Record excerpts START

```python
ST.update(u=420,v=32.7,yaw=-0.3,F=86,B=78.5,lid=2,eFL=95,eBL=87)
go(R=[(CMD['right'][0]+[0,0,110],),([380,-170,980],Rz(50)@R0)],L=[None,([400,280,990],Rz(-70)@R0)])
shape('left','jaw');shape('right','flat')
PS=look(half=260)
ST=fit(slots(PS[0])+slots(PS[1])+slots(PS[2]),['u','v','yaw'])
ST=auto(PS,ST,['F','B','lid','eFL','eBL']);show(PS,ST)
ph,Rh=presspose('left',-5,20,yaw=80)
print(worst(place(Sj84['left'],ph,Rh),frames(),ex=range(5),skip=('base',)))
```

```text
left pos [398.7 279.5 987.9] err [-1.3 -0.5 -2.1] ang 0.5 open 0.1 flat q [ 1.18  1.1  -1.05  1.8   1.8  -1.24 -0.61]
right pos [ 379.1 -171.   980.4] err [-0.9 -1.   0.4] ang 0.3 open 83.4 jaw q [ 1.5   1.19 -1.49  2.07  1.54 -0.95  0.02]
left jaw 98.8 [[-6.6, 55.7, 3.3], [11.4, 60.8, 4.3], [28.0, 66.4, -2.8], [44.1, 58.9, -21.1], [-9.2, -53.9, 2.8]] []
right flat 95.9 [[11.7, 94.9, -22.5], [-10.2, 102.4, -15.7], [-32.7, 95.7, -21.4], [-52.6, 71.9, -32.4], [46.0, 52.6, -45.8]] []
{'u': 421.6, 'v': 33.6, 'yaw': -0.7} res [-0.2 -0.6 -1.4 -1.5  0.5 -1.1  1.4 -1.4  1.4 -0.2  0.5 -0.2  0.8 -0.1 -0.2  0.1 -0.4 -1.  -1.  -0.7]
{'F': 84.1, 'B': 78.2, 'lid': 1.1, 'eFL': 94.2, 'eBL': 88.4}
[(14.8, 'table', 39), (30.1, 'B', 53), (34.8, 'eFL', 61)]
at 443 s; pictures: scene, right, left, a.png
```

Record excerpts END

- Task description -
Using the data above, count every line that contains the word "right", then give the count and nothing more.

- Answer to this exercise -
5